Good Samaritan’s account of attack by St. Paul mob opens trial.
Tanikgwa Givins of St. Paul testified Tuesday that she threw herself over Ray Widstrand to shield him as a mob of young men and boys brutally attacked him this summer.
“People were stomping on him,” Givins, 22, testified. “There were too many people. I tried to lay down on top of him, but I got kicked.”
Months after the Aug. 4 attack, Widstrand remains dependent on a wheelchair and struggles to speak.
Givins’ testimony came as the first of five men charged in the attack went on trial in Ramsey County District Court. Issac O. Maiden, 19, is charged with first-degree assault, first-degree aggravated robbery and two counts of a crime committed for the benefit of a gang.
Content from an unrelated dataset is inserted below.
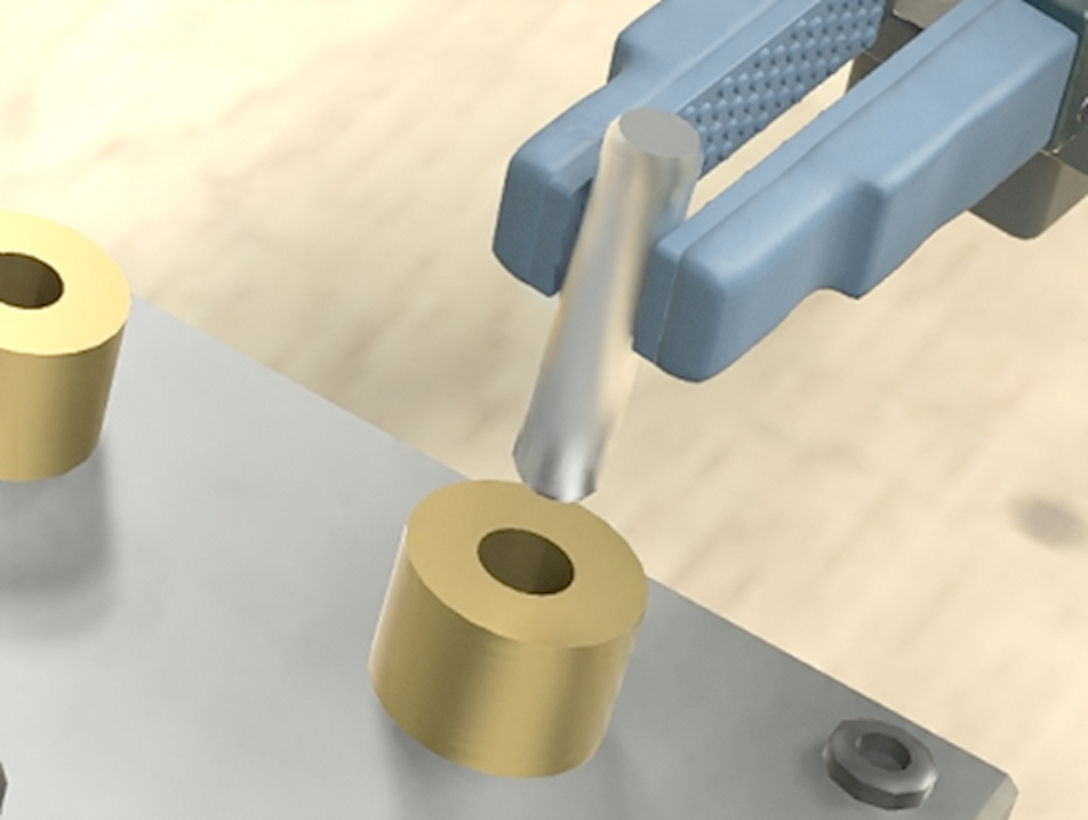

Givins said that she was picking up her sister and cousin from a party that had devolved into fights between girls in the street near the intersection of Preble Street and E. Minnehaha Avenue. Authorities said as many as 40 to 50 teens, some with gang ties, were present.
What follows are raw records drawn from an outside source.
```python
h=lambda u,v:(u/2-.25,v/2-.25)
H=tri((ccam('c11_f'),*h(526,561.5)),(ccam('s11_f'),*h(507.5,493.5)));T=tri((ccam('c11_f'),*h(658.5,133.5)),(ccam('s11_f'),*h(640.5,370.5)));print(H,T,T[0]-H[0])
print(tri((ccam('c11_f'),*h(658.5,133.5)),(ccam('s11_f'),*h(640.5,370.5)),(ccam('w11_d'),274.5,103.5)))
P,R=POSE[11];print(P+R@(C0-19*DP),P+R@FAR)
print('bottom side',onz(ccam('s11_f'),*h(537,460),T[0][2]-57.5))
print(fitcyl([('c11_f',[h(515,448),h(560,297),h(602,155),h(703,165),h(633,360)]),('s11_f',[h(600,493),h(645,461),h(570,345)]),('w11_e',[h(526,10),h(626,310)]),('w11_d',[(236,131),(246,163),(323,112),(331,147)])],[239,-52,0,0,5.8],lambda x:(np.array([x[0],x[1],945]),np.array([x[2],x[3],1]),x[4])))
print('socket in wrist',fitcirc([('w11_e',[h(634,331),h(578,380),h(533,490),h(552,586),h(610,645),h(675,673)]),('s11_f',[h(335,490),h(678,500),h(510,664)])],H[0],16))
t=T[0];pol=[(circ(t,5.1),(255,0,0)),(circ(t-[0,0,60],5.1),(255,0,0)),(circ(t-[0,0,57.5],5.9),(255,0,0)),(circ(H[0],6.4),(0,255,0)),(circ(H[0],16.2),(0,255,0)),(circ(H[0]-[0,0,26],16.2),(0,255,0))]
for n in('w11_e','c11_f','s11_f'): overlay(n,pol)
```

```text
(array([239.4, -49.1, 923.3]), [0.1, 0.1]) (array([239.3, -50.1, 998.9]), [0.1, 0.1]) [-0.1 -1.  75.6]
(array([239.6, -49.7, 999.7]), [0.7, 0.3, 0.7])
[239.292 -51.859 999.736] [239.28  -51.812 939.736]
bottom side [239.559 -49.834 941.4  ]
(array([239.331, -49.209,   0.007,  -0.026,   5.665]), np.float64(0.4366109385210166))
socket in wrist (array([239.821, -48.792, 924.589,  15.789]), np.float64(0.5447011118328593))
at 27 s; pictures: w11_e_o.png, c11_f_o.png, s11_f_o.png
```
Givins testified that she heard a “knock” and turned to see Widstrand on the ground. She ran to his aid and struggled to pull up his shorts as thieves stripped them off and ran away.
“His boxers came down, and I put them back up,” Givins said as Widstrand’s mother, Linda Widstrand, nodded in quiet appreciation.
Givins said she could not identify any of the attackers by face because all she saw were shoes and legs.
“I think she did a great thing,” Linda Widstrand said during a noon lunch break.
Widstrand’s sister, Alice Widstrand, testified that her brother still speaks in a “rough, slow” voice and will undergo surgery Wednesday morning to replace two bone flaps in his skull.
Video of attack
Also Tuesday, St. Paul police Sgt. Sheila Lambie testified that cellphone video obtained from someone at the scene shows several people gathered around some girls fighting as a white male entered the frame. His face cannot be seen, Lambie said, but his white T-shirt with a distinctive logo and yellow shorts with white lacing matched the clothes that Widstrand was wearing when he was attacked about 11:30 p.m.
The video stopped right after Widstrand appeared to bend over and extend his arm toward one of the girls, Lambie testified. Widstrand lived a block from the scene.
Maiden’s attorney, Bruce Wenger, successfully objected when Assistant Ramsey County Attorney David Miller tried to have a photo from the video and then the video itself admitted as evidence.
In his opening statement, Miller said that no blood was found on the shoes Maiden was allegedly wearing that night. He did not say what would tie Maiden to the attack.
Wenger latched onto that apparent gap in evidence.
“This was a devastating beating,” Wenger said, “but Mr. Maiden wasn’t even there.”